Reaction characteristics of Al–Mg alloy fuels with heterogeneous oxidation shell structures

Abstract

Al–Mg alloy fuels are the most widely used Al-based alloy fuel in energetic material systems owing to their low ignition temperature and fast reaction. However, their surface oxide layer structure and oxidation, ignition, and combustion mechanisms differ from those of single-metal fuels. Furthermore, insufficient information has been reported on Al–Mg alloy fuels. In this study, Al–Mg alloy fuels were formed by introducing Mg into Al via centrifugal atomization. The microstructure and thermal reaction characteristics of the Al–Mg alloy fuel were evaluated. The ignition and combustion characteristics of the Al–Mg alloy fuels were monitored via single-particle ignition. When the Mg content was increased from 5 % to 40 %, a typical core–shell structure formed, the oxide shell thickness increased from 4.50 to 6.41 nm, and the content of the internal alloy compounds gradually increased. The surfaces of the Al–Mg alloy fuel particles with different Mg contents exhibited heterogeneous oxidation shells. Compared to Al powder, the Al–Mg alloy fuel exhibited better melting and oxidation peak temperatures and higher oxidation weight gain.

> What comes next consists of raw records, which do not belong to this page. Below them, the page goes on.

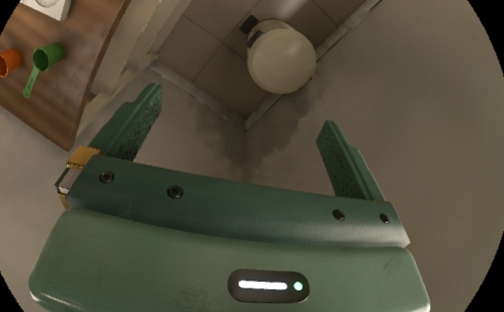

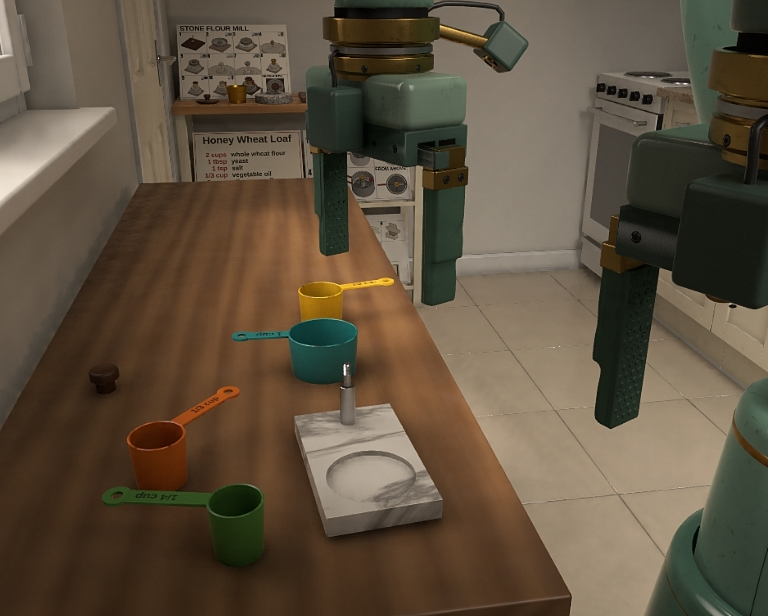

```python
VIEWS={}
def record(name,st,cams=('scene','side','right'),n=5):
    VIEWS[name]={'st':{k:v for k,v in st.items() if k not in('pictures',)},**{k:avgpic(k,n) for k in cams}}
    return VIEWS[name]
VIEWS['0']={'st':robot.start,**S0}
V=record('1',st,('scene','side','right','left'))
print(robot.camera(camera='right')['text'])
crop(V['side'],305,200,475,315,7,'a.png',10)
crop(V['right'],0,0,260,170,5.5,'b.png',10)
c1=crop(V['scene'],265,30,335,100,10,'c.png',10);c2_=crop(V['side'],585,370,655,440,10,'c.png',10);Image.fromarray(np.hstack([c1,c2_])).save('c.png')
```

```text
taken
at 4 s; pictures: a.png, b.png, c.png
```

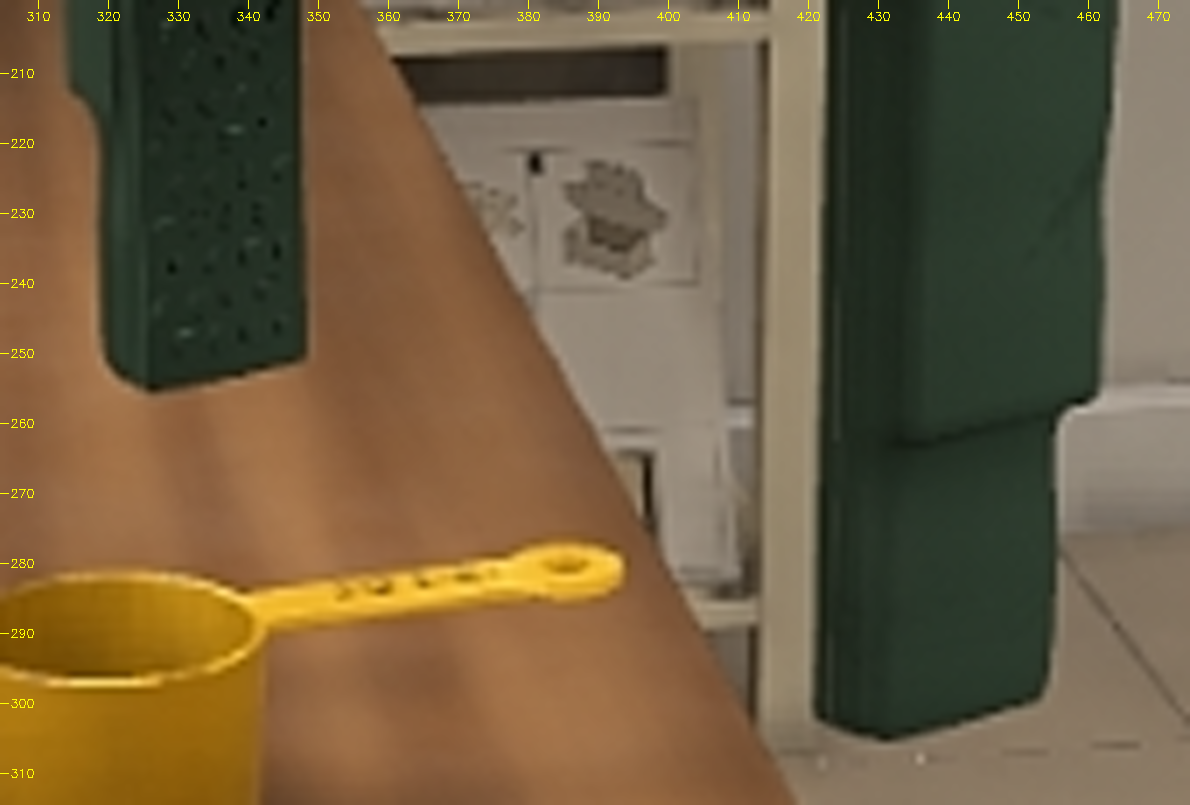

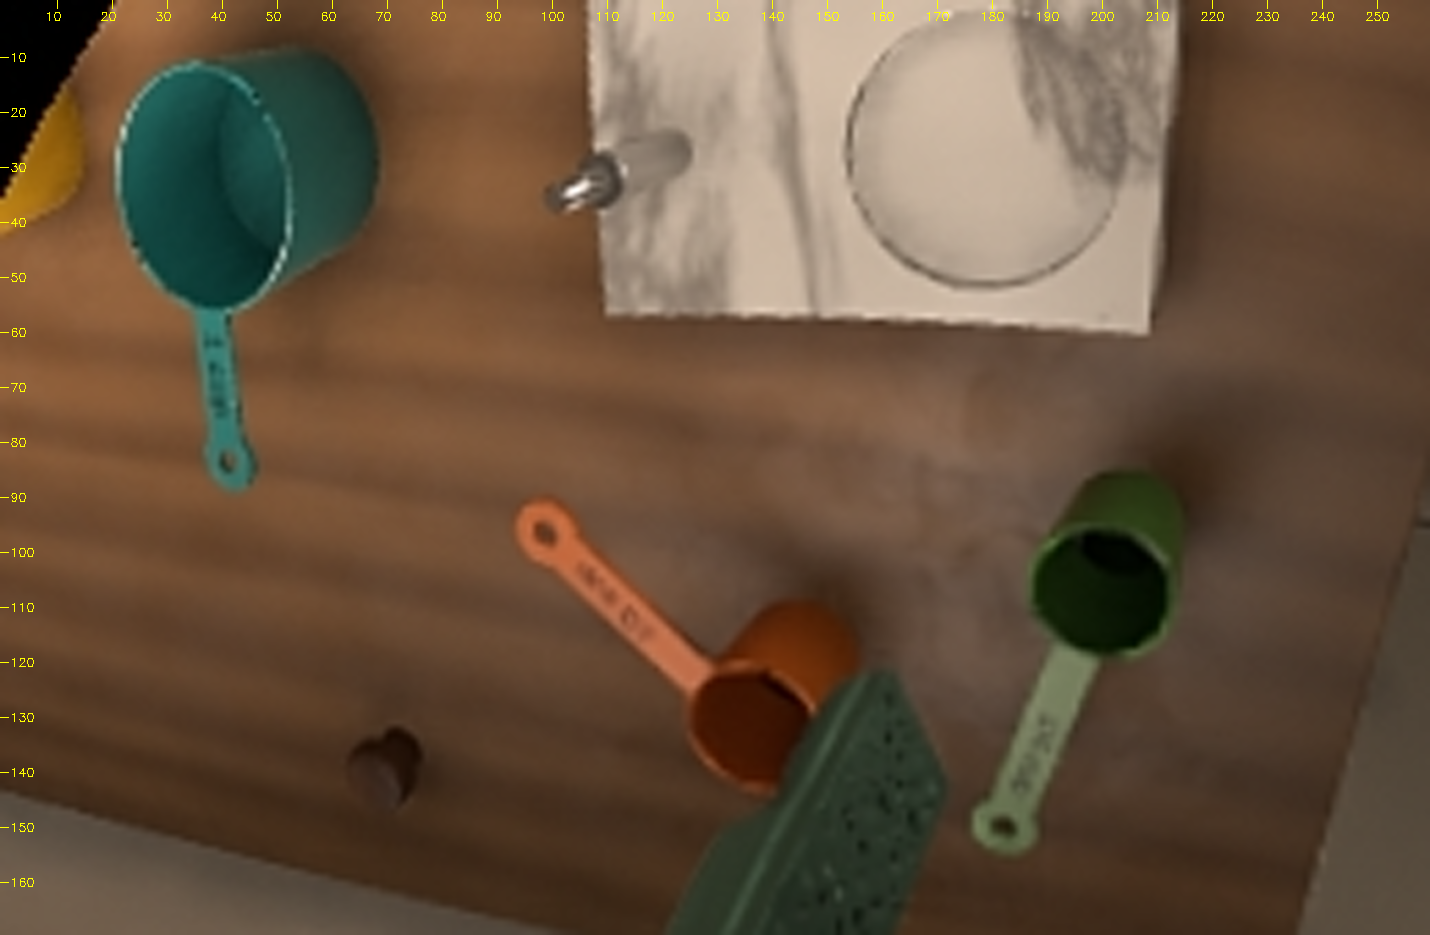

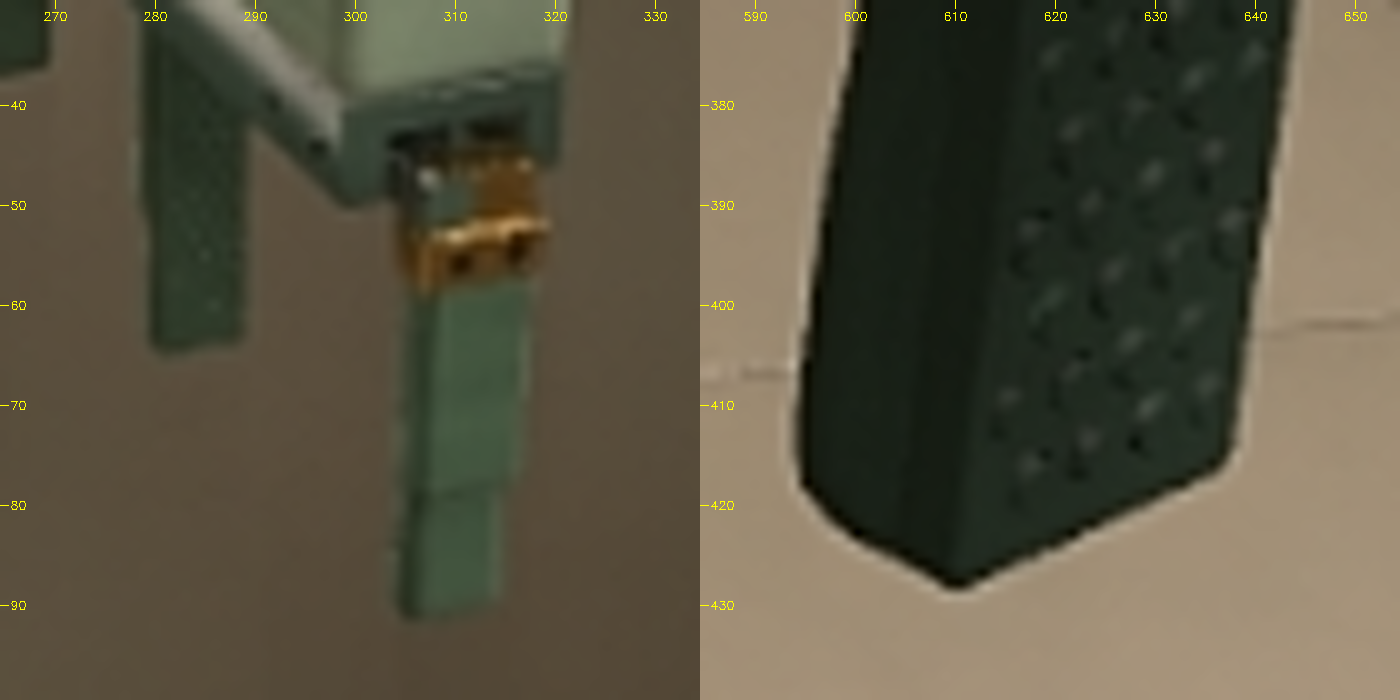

As the Mg content was increased, the combustion of the Al–Mg alloy fuel intensified with more severe microexplosions and a shorter combustion time. The microexplosion of the Al–Mg alloy fuel was elucidated by theoretical calculations, and its combustion mechanism was proposed. The detailed description of the oxide layer structure, oxidation, and combustion of the Al–Mg alloy fuel provides a reliable explanation of its energy release mechanism in energetic material systems.